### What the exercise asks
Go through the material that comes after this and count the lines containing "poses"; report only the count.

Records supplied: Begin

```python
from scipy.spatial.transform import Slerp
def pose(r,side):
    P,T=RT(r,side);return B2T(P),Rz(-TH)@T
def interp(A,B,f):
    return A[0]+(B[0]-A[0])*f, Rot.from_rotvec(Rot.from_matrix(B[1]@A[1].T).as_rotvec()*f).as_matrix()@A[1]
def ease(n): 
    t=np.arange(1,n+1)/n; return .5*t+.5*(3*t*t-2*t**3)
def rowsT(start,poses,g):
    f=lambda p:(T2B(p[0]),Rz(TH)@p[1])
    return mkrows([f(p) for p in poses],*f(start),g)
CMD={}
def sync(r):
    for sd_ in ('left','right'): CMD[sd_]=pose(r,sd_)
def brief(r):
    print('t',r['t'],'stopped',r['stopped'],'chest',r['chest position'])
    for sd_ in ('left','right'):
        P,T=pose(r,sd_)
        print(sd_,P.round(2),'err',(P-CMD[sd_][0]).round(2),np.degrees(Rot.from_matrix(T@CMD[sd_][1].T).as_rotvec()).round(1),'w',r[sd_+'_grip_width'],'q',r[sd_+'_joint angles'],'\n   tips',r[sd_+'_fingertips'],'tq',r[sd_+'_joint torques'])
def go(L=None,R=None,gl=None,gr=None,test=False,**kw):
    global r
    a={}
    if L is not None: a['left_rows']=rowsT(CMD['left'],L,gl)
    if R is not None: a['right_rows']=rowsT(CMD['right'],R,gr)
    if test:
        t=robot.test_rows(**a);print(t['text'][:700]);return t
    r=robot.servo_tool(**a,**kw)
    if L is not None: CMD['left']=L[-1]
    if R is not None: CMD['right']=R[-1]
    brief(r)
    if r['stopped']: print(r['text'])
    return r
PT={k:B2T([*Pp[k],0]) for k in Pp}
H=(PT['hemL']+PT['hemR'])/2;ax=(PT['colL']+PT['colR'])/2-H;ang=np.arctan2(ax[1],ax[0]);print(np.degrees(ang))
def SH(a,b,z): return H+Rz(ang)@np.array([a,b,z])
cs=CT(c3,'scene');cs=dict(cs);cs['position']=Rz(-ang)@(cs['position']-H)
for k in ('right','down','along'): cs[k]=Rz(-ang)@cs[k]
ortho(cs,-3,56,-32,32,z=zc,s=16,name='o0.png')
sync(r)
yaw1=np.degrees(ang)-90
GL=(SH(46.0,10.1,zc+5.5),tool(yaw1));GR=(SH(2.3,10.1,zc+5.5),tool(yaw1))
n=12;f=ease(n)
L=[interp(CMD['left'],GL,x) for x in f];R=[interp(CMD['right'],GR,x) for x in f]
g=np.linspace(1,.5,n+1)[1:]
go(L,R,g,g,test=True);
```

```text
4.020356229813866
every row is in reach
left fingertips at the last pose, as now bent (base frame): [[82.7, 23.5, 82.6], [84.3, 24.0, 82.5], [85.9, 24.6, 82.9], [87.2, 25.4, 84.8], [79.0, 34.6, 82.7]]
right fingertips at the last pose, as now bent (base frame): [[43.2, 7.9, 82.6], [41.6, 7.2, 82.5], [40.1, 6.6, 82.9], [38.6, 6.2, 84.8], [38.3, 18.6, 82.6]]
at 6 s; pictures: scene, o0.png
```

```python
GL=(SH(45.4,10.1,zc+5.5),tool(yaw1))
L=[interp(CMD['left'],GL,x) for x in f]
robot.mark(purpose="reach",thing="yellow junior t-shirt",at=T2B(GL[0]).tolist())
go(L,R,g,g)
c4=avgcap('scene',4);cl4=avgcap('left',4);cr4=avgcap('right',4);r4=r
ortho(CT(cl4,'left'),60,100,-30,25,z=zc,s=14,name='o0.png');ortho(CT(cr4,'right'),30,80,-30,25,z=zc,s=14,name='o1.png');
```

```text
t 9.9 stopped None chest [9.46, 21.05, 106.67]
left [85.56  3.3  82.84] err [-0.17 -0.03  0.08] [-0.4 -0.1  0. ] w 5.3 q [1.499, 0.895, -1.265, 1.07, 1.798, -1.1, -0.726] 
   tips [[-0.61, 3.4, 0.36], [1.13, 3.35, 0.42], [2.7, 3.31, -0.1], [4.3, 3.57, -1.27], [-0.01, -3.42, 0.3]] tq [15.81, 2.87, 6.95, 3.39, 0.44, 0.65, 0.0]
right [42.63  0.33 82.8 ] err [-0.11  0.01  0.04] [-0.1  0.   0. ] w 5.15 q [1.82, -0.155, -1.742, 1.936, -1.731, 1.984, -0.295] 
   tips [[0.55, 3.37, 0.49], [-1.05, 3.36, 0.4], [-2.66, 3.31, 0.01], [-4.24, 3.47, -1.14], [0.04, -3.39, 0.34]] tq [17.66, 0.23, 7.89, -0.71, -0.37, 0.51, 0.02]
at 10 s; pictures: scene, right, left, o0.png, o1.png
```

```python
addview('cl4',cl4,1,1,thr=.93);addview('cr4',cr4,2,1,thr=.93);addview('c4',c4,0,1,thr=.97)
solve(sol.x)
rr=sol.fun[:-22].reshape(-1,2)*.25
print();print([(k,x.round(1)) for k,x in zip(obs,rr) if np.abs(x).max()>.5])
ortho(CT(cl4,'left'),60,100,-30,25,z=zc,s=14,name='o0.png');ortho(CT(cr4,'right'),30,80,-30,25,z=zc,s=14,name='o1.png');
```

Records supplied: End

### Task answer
2